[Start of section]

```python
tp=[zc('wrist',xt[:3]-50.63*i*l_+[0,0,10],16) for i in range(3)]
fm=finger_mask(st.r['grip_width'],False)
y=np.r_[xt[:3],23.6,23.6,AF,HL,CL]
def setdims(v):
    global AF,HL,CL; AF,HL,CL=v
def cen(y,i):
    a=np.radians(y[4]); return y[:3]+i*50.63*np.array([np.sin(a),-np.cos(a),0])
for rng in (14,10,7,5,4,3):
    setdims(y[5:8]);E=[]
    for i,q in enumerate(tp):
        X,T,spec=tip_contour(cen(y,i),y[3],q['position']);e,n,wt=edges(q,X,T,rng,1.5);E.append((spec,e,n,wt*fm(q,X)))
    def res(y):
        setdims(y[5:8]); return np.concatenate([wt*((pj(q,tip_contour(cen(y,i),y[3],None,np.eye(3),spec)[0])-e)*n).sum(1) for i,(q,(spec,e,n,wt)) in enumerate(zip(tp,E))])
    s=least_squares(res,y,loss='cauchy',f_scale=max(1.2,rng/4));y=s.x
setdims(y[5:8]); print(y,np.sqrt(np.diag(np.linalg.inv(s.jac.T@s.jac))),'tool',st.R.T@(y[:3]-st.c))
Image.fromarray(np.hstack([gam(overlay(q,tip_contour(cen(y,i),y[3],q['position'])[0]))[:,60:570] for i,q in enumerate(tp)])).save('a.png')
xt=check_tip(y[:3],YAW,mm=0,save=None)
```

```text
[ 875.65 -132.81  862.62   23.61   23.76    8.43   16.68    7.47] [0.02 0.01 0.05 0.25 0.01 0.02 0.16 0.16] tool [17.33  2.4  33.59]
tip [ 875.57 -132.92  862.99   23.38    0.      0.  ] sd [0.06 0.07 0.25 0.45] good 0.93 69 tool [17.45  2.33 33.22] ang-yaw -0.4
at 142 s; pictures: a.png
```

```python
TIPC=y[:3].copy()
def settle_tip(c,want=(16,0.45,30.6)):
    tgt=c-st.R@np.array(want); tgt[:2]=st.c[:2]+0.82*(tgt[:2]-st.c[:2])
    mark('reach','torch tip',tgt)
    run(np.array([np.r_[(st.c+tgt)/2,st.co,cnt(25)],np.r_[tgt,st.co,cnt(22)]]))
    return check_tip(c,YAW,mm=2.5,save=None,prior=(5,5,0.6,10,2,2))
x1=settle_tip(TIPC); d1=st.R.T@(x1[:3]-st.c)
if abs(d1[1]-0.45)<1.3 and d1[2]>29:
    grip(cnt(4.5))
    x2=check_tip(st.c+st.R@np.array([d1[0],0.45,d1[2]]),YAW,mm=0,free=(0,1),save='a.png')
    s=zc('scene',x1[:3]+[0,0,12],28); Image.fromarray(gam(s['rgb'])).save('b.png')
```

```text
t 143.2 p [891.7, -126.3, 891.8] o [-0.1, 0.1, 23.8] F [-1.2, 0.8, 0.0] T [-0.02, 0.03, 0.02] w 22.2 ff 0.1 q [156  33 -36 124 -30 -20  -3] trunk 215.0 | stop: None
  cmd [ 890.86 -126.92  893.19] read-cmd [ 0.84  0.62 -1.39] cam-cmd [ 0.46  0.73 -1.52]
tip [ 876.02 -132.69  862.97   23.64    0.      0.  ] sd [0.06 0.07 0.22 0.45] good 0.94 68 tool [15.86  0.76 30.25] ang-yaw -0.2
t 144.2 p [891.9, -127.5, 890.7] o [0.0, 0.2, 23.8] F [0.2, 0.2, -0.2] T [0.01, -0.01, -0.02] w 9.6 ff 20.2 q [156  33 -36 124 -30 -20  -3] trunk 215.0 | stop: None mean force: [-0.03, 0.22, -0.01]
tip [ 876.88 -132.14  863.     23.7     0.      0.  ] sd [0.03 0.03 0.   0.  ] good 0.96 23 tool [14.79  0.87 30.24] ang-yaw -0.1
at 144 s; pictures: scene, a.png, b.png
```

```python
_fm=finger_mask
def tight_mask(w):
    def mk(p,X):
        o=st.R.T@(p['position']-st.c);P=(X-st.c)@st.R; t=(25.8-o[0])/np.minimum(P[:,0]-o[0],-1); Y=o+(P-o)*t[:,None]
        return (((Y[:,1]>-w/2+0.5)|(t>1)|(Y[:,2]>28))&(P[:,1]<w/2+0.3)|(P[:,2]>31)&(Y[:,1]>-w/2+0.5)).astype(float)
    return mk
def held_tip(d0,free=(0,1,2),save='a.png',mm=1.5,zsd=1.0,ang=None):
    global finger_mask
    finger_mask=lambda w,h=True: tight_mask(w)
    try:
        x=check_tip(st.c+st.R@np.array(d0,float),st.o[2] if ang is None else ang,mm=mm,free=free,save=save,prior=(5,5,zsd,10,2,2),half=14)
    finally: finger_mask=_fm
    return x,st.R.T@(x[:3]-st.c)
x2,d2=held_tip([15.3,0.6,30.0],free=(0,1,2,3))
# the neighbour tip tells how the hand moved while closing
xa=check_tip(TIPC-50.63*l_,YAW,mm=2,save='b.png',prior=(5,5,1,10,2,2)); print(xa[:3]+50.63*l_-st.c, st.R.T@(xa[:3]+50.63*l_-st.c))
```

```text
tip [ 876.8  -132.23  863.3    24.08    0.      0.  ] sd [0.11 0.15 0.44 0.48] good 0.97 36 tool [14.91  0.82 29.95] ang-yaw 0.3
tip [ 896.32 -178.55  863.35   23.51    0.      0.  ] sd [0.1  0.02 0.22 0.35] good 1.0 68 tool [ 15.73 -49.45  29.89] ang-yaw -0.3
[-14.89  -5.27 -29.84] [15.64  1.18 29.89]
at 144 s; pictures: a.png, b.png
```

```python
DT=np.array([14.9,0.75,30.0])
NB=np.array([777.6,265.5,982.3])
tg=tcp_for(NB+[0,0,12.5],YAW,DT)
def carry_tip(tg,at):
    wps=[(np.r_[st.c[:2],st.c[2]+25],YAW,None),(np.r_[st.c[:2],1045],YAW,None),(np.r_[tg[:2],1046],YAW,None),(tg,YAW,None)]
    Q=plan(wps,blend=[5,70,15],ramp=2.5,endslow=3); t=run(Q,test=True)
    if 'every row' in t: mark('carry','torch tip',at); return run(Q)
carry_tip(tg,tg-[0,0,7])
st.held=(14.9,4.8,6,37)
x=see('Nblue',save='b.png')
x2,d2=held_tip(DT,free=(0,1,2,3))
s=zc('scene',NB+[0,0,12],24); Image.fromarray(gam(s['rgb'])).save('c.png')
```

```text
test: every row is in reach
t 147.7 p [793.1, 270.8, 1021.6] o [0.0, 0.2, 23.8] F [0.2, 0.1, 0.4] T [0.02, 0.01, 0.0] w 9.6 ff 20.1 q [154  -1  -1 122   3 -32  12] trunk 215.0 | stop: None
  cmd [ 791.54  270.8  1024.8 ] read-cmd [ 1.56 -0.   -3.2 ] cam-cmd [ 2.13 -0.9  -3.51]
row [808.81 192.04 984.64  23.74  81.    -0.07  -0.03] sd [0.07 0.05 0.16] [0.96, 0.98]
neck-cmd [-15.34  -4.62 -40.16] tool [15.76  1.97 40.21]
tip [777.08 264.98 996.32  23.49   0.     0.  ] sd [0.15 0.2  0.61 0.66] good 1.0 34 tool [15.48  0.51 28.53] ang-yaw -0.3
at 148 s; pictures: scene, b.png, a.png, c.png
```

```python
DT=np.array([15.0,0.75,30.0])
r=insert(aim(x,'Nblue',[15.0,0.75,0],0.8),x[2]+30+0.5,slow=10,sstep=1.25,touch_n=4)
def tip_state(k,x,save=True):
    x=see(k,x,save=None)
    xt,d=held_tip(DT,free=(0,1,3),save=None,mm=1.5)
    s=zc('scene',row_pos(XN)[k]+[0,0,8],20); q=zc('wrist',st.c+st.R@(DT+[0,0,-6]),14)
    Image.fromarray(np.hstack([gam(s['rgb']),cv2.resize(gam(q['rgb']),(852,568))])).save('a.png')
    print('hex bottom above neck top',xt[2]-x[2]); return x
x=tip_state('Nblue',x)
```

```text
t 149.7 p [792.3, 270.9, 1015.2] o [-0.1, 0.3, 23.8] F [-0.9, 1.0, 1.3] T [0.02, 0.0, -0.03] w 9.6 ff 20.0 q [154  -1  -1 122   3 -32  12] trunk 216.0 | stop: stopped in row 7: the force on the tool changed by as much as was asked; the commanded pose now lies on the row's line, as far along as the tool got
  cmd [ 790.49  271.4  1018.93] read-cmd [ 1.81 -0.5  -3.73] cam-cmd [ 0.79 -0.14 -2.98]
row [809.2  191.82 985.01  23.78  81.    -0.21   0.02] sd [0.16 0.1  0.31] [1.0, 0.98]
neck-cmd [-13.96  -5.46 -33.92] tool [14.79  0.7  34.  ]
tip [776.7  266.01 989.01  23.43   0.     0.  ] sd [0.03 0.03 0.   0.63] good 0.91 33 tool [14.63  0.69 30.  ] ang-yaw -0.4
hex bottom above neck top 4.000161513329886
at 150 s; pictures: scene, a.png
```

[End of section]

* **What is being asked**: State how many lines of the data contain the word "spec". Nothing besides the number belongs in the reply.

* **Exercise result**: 2